Estimators

pyensmallen now exposes estimator classes for common supervised learning and econometrics workflows:

  • LinearRegression
  • LogisticRegression
  • PoissonRegression

Basic usage

import pyensmallen as pye

model = pye.LogisticRegression(fit_intercept=True)
model.fit(X, y)

coef = model.coef_
intercept = model.intercept_
probs = model.predict_proba(X)

Fitted attributes

After calling fit, each estimator exposes:

  • params_
  • coef_
  • intercept_
  • objective_value_

For unregularized fits, the inference layer also exposes:

  • covariance_
  • std_errors_
  • coef_std_errors_
  • intercept_std_error_
  • robust_covariance_
  • robust_std_errors_
  • robust_coef_std_errors_
  • robust_intercept_std_error_

Inference helpers

Confidence intervals:

model.confidence_intervals()
model.confidence_intervals(covariance_type="robust")

Compact summary output:

summary = model.summary()
robust_summary = model.summary(covariance_type="robust")
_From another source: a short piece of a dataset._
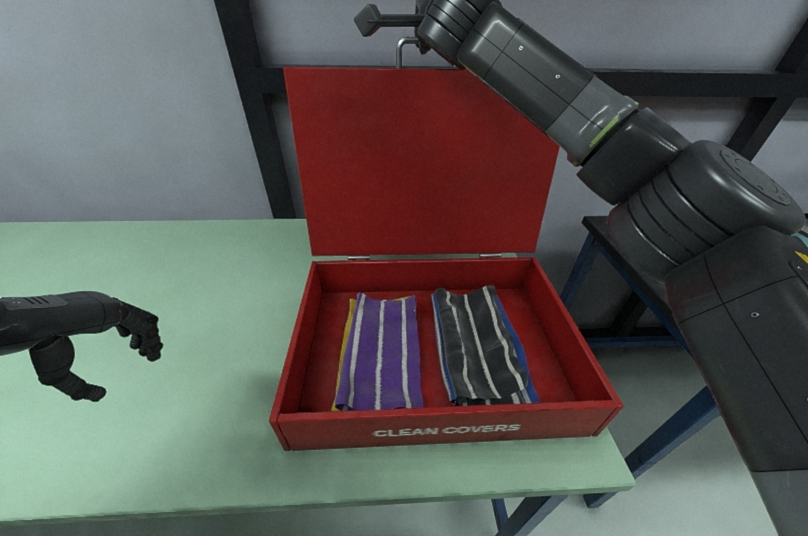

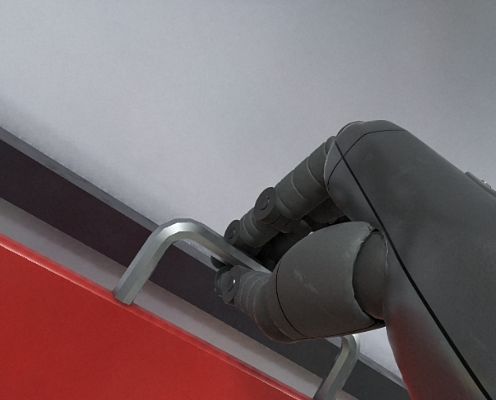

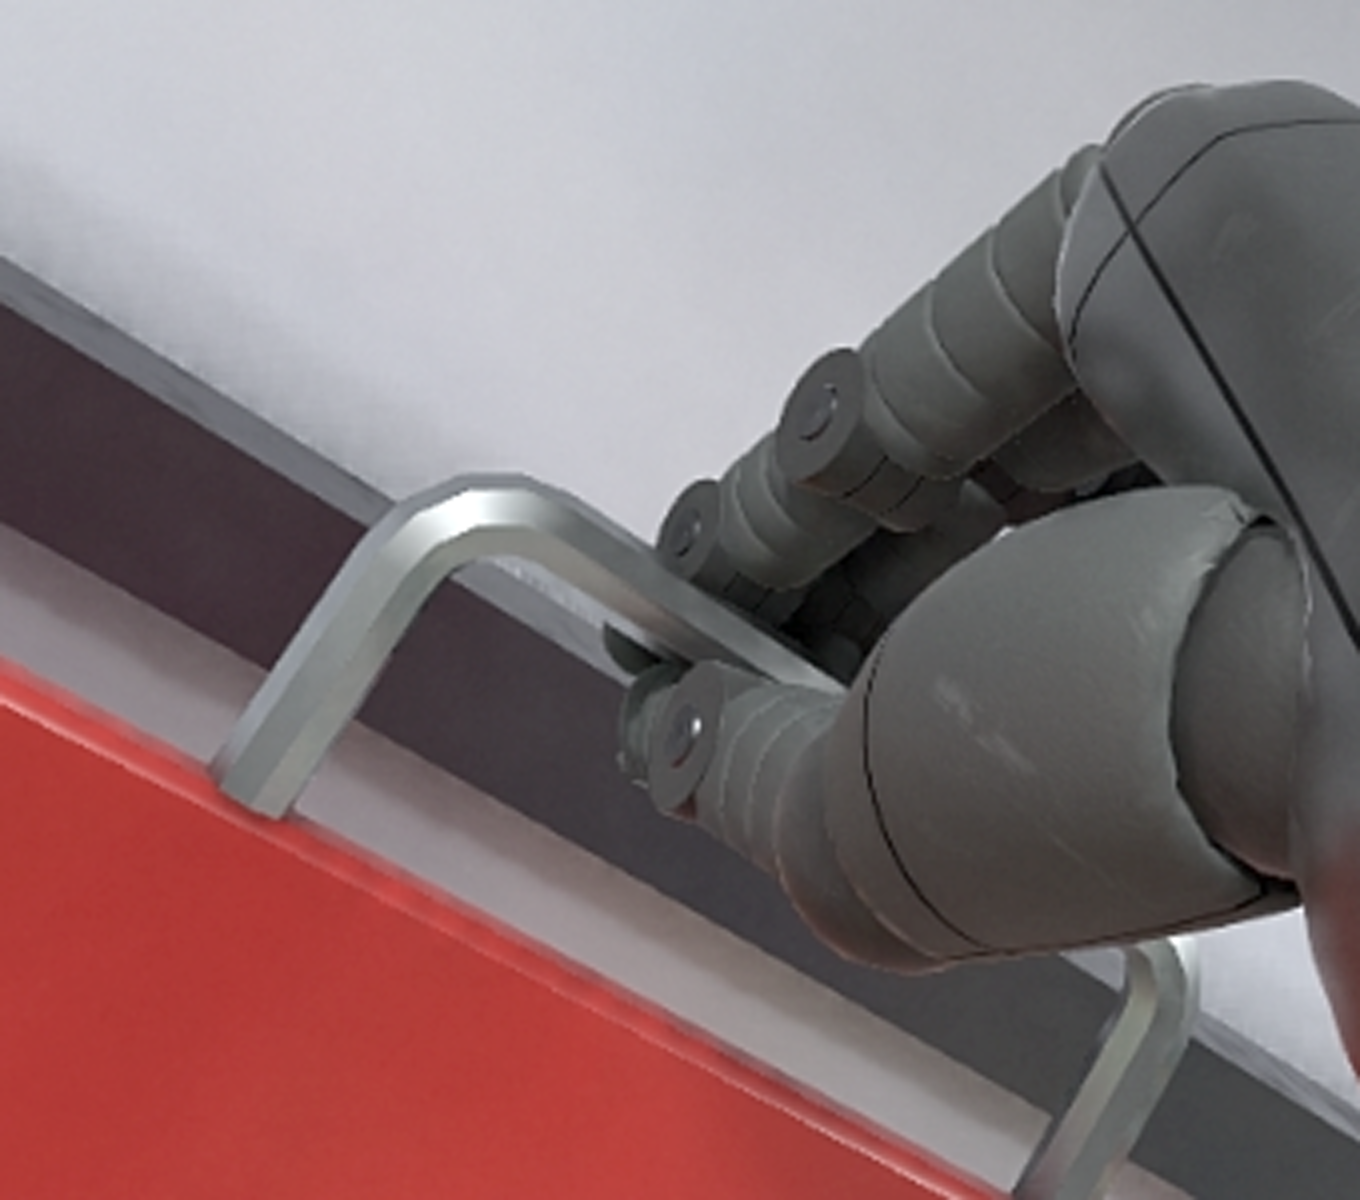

summary() returns a numeric array with columns:

[coef, se, ci_lb, ci_ub]

Regularization

All three estimators currently accept:

  • alpha
  • l1_ratio

The intended use right now is ridge-like penalization. The L1 path is implemented with a smooth approximation to stay compatible with the current L-BFGS backend.

Inference is only exposed for unregularized fits (alpha == 0).

Covariance types

Supported inference modes:

  • covariance_type="nonrobust": model-based covariance
  • covariance_type="robust": sandwich covariance

For OLS, the robust path uses the score-based sandwich form. For logit and Poisson, the robust path uses QMLE-style sandwich inference.